What ether has going for it is “credible neutrality,” Adams argued, pointing out that it wasn’t funded by venture capitalists or reserved for accredited investors.

“It’s already crossed the gauntlet to become a decentralized network. Even the US Commodity Futures Trading Commission said the two cryptoassets that are commodities are bitcoin and ether,” said Adams.

Instead, no matter how it looks at a high level, what’s really going on is that these so-called ETH killers, the other smart contract platforms, are competing with one another and Ethereum’s layer two but not ether as an asset for money, claimed Adams.

Bitcoin got caught up in the crossfire, and Bankless’ Ryan Sean Adams argued that the biggest cryptocurrency is only good for holding and maybe transacting, though as more whales and institutions are using it, then the fees are going to make transactions nonsensical.

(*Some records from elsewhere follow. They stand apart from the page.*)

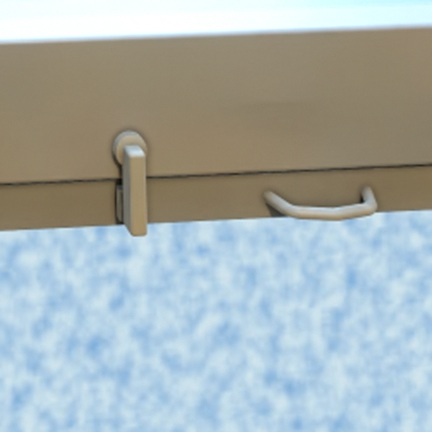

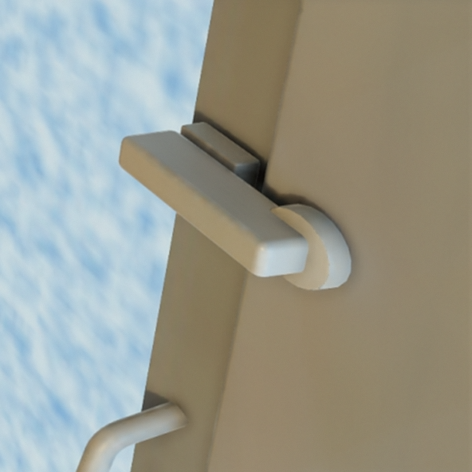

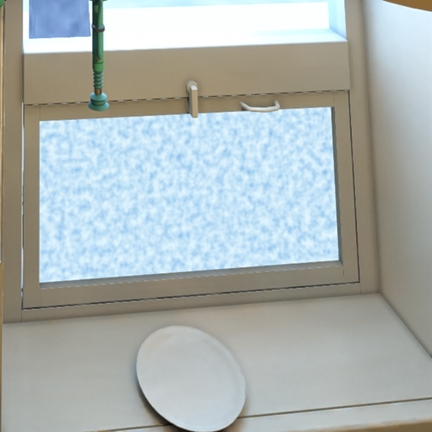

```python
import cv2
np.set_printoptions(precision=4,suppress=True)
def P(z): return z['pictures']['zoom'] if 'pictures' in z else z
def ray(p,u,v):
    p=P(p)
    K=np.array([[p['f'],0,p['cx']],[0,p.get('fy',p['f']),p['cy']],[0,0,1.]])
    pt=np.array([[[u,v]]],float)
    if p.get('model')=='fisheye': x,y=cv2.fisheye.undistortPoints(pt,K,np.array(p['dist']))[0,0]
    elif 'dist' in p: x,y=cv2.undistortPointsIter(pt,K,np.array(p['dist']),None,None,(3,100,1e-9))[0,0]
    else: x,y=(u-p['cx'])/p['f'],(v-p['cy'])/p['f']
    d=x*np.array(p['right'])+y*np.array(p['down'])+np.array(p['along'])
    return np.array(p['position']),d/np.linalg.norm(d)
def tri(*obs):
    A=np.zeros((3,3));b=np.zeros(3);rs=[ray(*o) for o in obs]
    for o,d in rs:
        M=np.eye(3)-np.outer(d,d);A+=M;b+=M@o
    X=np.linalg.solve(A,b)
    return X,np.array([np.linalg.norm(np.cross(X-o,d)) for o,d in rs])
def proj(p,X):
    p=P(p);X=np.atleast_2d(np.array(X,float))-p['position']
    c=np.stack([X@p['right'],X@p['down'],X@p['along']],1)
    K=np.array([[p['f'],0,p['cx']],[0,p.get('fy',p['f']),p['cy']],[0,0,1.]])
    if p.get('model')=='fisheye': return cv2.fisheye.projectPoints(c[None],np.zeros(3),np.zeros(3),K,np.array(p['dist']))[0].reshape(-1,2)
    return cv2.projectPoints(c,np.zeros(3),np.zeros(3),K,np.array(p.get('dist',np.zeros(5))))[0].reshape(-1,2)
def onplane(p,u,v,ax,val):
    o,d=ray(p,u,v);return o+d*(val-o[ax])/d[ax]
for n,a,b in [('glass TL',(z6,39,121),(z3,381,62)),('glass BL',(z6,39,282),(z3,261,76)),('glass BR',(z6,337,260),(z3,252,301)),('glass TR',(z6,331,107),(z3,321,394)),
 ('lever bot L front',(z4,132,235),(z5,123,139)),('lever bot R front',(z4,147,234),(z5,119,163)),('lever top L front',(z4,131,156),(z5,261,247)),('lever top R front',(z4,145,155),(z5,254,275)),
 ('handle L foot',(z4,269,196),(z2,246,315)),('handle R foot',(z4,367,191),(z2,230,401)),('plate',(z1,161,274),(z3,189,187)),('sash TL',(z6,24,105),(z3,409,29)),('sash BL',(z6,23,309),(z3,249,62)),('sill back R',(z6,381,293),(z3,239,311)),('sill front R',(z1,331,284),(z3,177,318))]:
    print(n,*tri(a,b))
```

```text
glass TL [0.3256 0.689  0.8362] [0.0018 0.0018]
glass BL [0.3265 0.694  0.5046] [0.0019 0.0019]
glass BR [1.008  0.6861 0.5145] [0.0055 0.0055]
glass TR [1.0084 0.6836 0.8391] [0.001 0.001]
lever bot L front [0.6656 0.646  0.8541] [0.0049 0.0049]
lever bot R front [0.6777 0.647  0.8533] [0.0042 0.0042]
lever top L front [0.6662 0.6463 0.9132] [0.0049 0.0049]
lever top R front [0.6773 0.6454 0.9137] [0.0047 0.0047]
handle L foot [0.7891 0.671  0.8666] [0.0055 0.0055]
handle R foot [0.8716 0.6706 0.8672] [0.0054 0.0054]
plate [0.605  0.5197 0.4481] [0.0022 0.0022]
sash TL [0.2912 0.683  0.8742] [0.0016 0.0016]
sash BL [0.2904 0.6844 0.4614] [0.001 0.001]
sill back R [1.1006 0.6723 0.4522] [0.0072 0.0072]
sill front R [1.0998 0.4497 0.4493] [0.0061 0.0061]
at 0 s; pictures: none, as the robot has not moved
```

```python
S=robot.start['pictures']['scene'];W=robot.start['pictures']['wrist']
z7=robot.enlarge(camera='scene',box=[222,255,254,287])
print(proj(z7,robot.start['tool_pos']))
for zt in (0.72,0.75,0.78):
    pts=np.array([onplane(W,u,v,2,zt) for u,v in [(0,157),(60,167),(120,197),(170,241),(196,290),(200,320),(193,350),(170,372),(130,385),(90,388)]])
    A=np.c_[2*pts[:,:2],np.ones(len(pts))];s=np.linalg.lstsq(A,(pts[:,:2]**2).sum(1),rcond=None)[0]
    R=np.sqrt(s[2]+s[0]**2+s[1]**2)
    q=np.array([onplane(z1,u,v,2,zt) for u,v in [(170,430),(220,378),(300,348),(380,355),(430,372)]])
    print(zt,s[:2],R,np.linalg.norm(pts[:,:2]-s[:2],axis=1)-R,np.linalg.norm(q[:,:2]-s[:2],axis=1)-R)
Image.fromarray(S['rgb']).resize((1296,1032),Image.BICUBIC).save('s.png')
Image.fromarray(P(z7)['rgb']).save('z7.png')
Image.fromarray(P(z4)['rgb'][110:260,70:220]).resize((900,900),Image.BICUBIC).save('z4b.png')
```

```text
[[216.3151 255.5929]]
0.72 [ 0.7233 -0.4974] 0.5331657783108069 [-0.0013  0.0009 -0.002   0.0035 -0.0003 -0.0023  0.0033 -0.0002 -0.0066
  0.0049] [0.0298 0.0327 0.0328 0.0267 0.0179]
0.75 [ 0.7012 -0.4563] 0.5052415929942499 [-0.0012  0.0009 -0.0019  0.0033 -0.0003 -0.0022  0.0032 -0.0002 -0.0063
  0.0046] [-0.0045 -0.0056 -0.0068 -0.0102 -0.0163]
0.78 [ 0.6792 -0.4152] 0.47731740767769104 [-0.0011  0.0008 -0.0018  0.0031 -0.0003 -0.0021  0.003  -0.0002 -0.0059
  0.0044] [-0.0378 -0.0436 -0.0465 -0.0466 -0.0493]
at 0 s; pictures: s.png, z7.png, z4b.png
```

Ethereum, on the other hand, “has so much more surface area,” Adams argued, saying you can hold and transact in addition to having an “economy of stablecoins” and a “trading economy built upon Uniswap,” not to mention non-fungible tokens.

“There are all of these different vectors for people to enter that bitcoin simply doesn’t have,” he said, adding that the one thing bitcoin has is a better meme as digital gold.

Who’s the winner?

Meanwhile, Selkis also argued in the podcast that bitcoin isn’t money either, saying that neither of them are money in the traditional sense. But apparently, bitcoin is more money-like than ether.

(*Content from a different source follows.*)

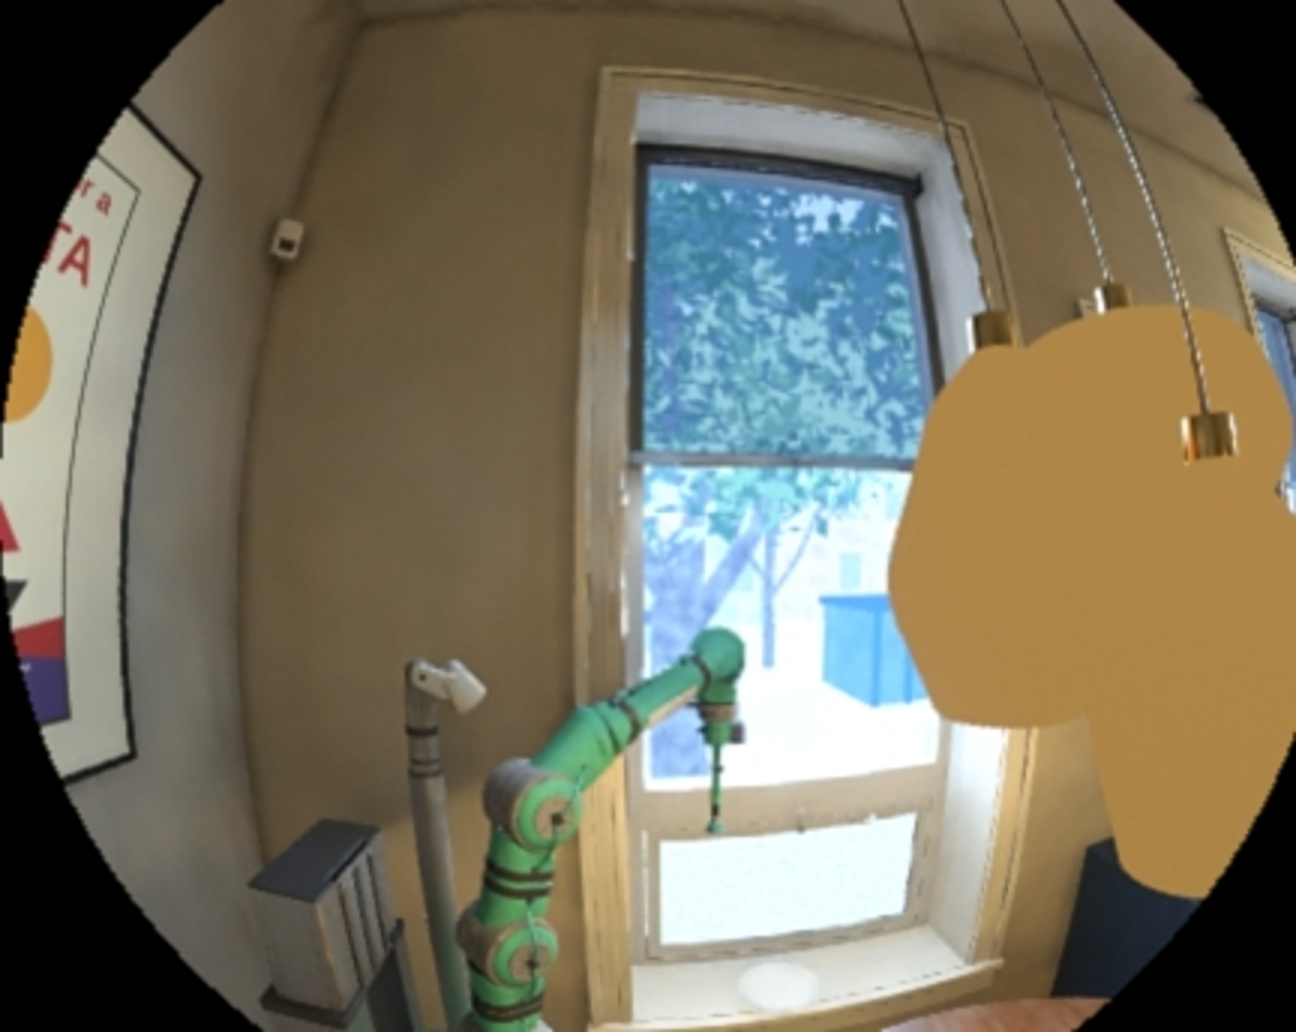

“Every token can be money. Every stock can be money, right, if you just loosen the definition enough…We’re really talking about, which is the ultimate and best form of digital money. Is it bitcoin? Is it ethereum? Is there any chance that ethereum is going to flippen bitcoin for that use case? And the answer is definitively no. Not any time soon. And if it does, there’s something very systemically wrong, I think, in the industry,” Selkis said, adding that for the money narrative, it’s a “winner takes most market.”

At the time of writing (15:05 UTC), ETH trades at USD 662 and is up by 7% in a day and 19% in a week. The price rallied by 41% in a month and 434% in a year. At the same time, BTC is at USD 23,083, or 12% higher than a day ago and 27% higher than last week. It jumped by 35% in a month and 241% in a year.

Meanwhile, the 24-hour BTC trading volume surpassed USD 47.4bn today, compared with ETH’s USD 15.9bn.